7. A fluid control assembly (6), characterized by: including installation department (60) and check valve (1), installation department (60) have installation cavity (60 a), first passageway (61) and second passageway (62), at least part of check valve (1) is located installation cavity (60 a), check valve (1) include valve body (2), valve body (2) have import (221 a) and valve port (225 a), at least part of import (221 a) are located lateral part (223) of valve body (2), at least part of valve port (225 a) are located tip (224) of valve body (2), lateral part (223) at import (221 a) with tip (224) at valve port (225 a) are integrated into one piece, first passageway (61) with import (221 a) intercommunication, second passageway (62) can with valve port (225 a) intercommunication.

8. The fluid control assembly (6) of claim 7 wherein: the mounting part (60) comprises a third step part (603), the one-way valve (1) comprises a third matching part (63), and the third matching part (63) can be in butt limit with the third step part (603) along the axial direction of the one-way valve (1);

the mounting part (60) is provided with a first mounting surface (601) and a second mounting surface (602), the one-way valve (1) can be in abutting sealing with the first mounting surface (601), the one-way valve (1) can be in abutting sealing with the second mounting surface (602), the first mounting surface (601) and the second mounting surface (602) are positioned on two sides of the third step part (603) along the axial direction of the one-way valve (1), the first mounting surface (601) is close to an opening of the mounting cavity (60 a) relative to the second mounting surface (602), along the radial direction of the one-way valve (1), and the second mounting surface (602) is close to the axis of the one-way valve (1) relative to the first mounting surface (601).

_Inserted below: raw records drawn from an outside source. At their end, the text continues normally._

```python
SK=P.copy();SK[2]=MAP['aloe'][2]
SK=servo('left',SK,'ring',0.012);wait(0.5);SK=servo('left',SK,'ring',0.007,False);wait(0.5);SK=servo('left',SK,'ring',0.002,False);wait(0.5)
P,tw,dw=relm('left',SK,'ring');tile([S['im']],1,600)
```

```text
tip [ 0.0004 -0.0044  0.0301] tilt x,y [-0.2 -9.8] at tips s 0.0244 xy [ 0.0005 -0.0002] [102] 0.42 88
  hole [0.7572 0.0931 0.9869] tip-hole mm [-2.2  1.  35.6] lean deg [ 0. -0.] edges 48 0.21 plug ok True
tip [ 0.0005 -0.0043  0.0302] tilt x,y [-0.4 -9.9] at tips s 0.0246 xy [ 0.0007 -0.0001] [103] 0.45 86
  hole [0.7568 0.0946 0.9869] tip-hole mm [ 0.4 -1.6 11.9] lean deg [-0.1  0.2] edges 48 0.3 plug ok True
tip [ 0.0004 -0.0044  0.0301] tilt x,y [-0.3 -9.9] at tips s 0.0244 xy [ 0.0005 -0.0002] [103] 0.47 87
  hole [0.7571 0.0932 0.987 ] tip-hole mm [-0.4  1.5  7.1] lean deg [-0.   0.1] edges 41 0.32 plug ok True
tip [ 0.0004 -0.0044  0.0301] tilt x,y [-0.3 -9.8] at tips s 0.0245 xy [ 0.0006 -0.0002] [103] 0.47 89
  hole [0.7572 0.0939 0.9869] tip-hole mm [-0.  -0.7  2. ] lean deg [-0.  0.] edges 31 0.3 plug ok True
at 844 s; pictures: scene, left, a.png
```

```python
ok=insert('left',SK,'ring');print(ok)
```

9. A fluid control assembly (6), characterized by: comprises a mounting part (60) and a one-way valve (1), wherein the mounting part (60) is provided with a mounting cavity (60 a), a first channel (61) and a second channel (62), and at least part of the one-way valve (1) is positioned in the mounting cavity (60 a);

the one-way valve (1) comprises a valve body (2) and a valve core component (3), the valve body (2) comprises a first sub-part (21), a second sub-part (22) and a guide part (23), the first sub-part (21) and the second sub-part (22) are fixedly connected or in limit connection, the guide part (23) and the second sub-part (22) are fixedly connected or in limit connection or are of an integral structure, the valve body (2) is provided with an inlet (221 a) and a valve port (225 a), the valve port (225 a) is positioned in the second sub-part (22) along the axial direction of the valve body (2), and the valve core (31) is in sliding fit with the guide part (23);

the first sub-portion (21) and the second sub-portion (22) are in contact seal with the mounting portion (60), the contact portion of the first sub-portion (21) and the mounting portion (60) is located on one side of the first channel (61), and the contact portion of the second sub-portion (22) and the mounting portion (60) is located on the other side of the first channel (61) along the axial direction of the check valve (1).

10. The fluid control assembly of claim 9, wherein: the mounting part (60) is provided with a first mounting surface (601) and a second mounting surface (602), the first sub-part (21) can be in butt joint and seal with the first mounting surface (601), the second sub-part (22) can be in butt joint and seal with the second mounting surface (602), a sealing ring is mounted between the one-way valve (1) and the first mounting surface (601) and between the one-way valve (1) and the second mounting surface (602), the second mounting surface (602) is relatively close to the axis of the one-way valve (1) along the radial direction of the one-way valve (1).